This is up there near the top of “Weird Stories of the Bible,” when the prophet Elisha curses a group of young boys, who taunt him. But does this image really correspond to the message that the Scriptural writer is intending to convey?

I was totally dumbstruck, a moment I will never forget. I was doing youth ministry, when a high school student asked me about the weird incident of Elisha and the She-Bears, found in 2 Kings 2:23-25. What is that all about?

I had never seen the passage before, and it left me speechless:

23 He [Elisha] went up from there to Bethel, and while he was going up on the way, some small boys came out of the city and jeered at him, saying, “Go up, you baldhead! Go up, you baldhead!”24 And he turned around, and when he saw them, he cursed them in the name of the Lord. And two she-bears came out of the woods and tore forty-two of the boys. 25 From there he went on to Mount Carmel, and from there he returned to Samaria.

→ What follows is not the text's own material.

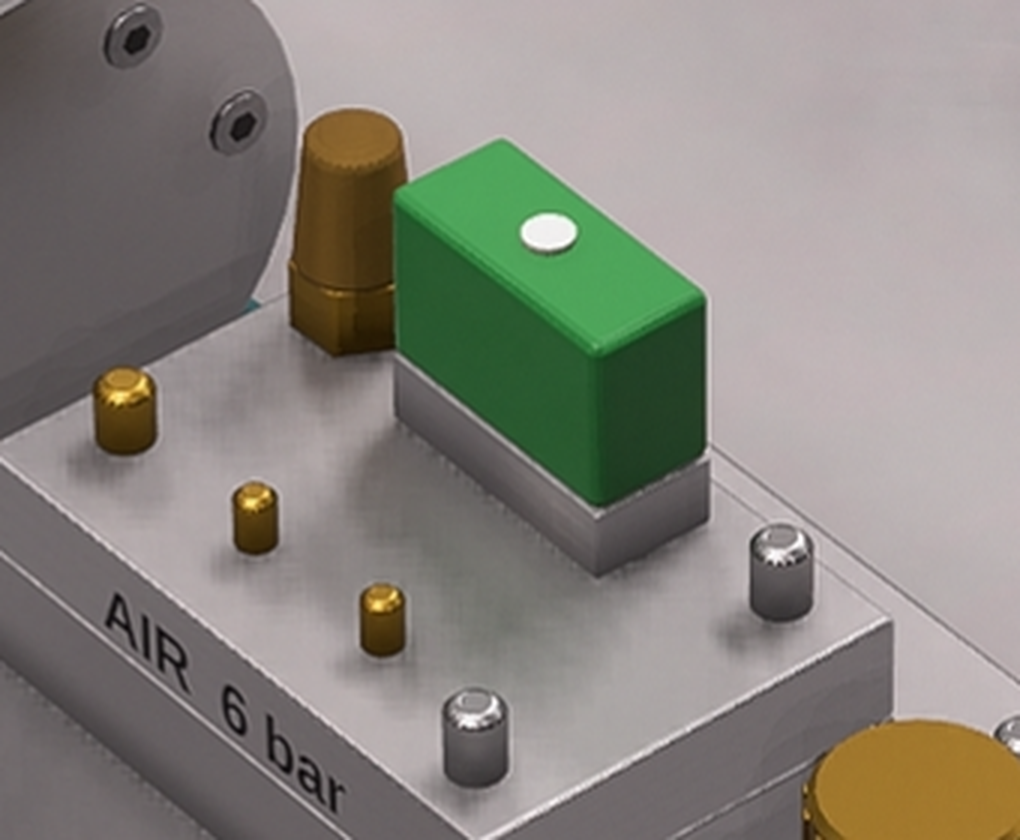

What is going on in this passage? I will be honest: Having never read that before, I had no clue how to respond. Over seven years in Bible-teaching churches had never prepared me for that question (Why do most churches skip over these difficult passages????).

Skeptics use these verses to mock the morality of the Bible. It is hard not to blame them, from a quick, surface reading of the text. It sounds like God is sanctioning, even inflicting, violent child abuse.

But this high school student who quizzed me about this passage was not at all trying to ridicule the Bible. It was a honest question. This teenager was sincerely confused… and I was stumped.

I could have simply said, “Well, that is in the Old Testament. No need to worry.” But I knew better.

So, what is the Bible really talking about here? Could there be more going on, than what a plain-text, isolated reading of the text indicates?

A theologian who writes frequently for First Things magazine, Peter Leithart, highlights the work of Keith Bodner, that gives a more nuanced, and greatly more compelling answer as to how to interpret this difficult text in the Bible. In short, the story of Elisha and She-Bears is really an event with satirical theological-political commentary, criticizing the apostatizing of Israel’s leadership, by their sanctioning of idolatry at Bethel. A careful reading of other biblical texts gives us the clues needed to fully unpack this story (see 1 Kings 12:1-15, 2 Kings 1:8, 1 Kings 14:21, 1 Kings 13:24, 2 Kings 8:12, for additional context).

In this interpretation, the “small boys” in this passage, really are not children at all. Instead, they are a band of idolatrous priests that threaten Elisha, and the true worship of God the prophet represents. The author uses the language of “small boys,” not to historically chronicle their age, but rather to criticize the immaturity of these rebellious priests.

The critique of Elisha’s “baldness?” Well, this is not really about a loss of hair, but rather the loss of losing his mentor Elijah, as a spiritual covering.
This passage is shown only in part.